Inquietud en los trabajadores de Nissan ante la caída de producción en la planta de Barcelona
El fin de la producción del Pulsar y la incertidumbre sobre la evolución de los otros modelos que Nissan ensambla en la planta de Barcelona, han hecho saltar de nuevo las alarmas sobre un posible ajuste de personal a medio plazo y la petición de más sacrificios laborales.
Fuentes sindicales consultadas por Efe han alertado de la dificultad del momento dado que el Pulsar dejará de producirse antes de las vacaciones de verano, mientras que la dirección acaba de informar de que finalmente no habrá tercer turno en la Línea 2, sin que se espere el anuncio de ningún modelo sustitutivo antes de finales de año o principios de 2019.
La creación del tercer turno -el de noche- en esta línea que ensambla las «pick up», prevista para el verano, debía ayudar a compensar la pérdida de los otros vehículos, en especial del Pulsar, que ha acabado su ciclo de vida, pero también de la versión de pasajeros de la furgoneta NV200.
Los sindicatos calculan que la producción de la planta de la Zona Franca bajará en septiembre a las 80-90 unidades diarias frente a las 150-160 actuales.
Baja capacidad
En la actualidad, la planta catalana está al 40 % de su capacidad operativa, lo que da idea de la infrautilización de las instalaciones.
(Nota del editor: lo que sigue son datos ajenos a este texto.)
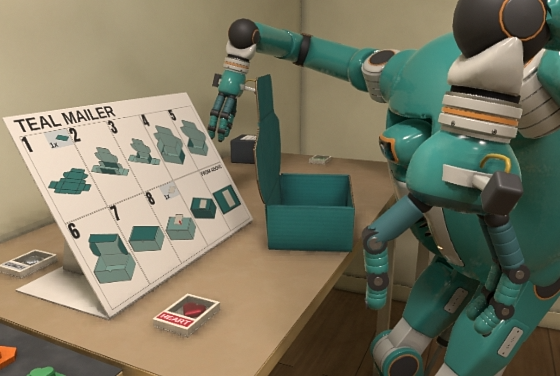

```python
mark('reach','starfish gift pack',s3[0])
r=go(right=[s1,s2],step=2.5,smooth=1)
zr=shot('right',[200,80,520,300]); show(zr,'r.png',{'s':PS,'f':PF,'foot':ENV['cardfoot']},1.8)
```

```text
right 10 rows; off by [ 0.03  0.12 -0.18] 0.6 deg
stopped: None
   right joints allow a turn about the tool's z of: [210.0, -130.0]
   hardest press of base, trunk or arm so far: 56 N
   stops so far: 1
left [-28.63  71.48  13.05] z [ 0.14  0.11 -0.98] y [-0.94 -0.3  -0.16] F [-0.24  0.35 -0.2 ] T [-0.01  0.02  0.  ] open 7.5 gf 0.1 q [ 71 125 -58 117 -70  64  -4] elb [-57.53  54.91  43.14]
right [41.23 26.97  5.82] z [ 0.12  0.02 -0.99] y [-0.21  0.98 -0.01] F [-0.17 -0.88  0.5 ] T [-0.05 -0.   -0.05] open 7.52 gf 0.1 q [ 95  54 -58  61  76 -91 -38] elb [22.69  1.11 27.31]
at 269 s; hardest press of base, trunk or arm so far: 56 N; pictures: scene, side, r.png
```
La empresa ha informado a los sindicatos de que el excedente de plantilla para este septiembre rondará las cien personas.
Ante esta situación, las mismas fuentes han apuntado que la empresa podría optar por dejar de renovar a temporales o bien por recuperar algunos puestos que están siendo ocupados por subcontratas, en aplicación de acuerdos suscritos en el pasado y recogidos en el convenio.
Los sindicatos llevan meses reclamando a la multinacional nuevas adjudicaciones que permitan garantizar el mantenimiento del empleo tanto en la empresa principal como en sus proveedoras y subcontratas.
Por su parte, un portavoz de Nissan en Barcelona ha explicado a Efe que, a día de hoy, no está en los planes presentar ningún Expediente de Regulación de Empleo (ERE) para la fábrica de Zona Franca.
«No estamos alarmados, pero sí que estamos estudiando cómo adaptarnos a la situación, al igual que se ha hecho en otros momentos en el pasado», ha detallado.
Una posibilidad sería aprobar un nuevo plan voluntario de bajas incentivadas para poder dar salida a los trabajadores de más edad, cercanos a la prejubilación, algo que requiere el visto bueno de Nissan Europa.
La compañía defiende, pese a todo, que la planta de Zona Franca continúa siendo competitiva y que ahora mismo está centrada en las entregas a clientes de la furgoneta 100 % eléctrica e-NV200, fabricada en exclusiva mundial en Barcelona, y que acumula 4.600 pedidos desde enero.
En la planta de Barcelona, la más importante de la multinacional nipona en España, trabajan unas 3.000 personas, de las que un centenar son temporales – 70 destinados en las líneas de producción y otras 30 en las oficinas -, mientras que en el mismo recinto de Zona Franca operan un millar de empleados de subcontratas.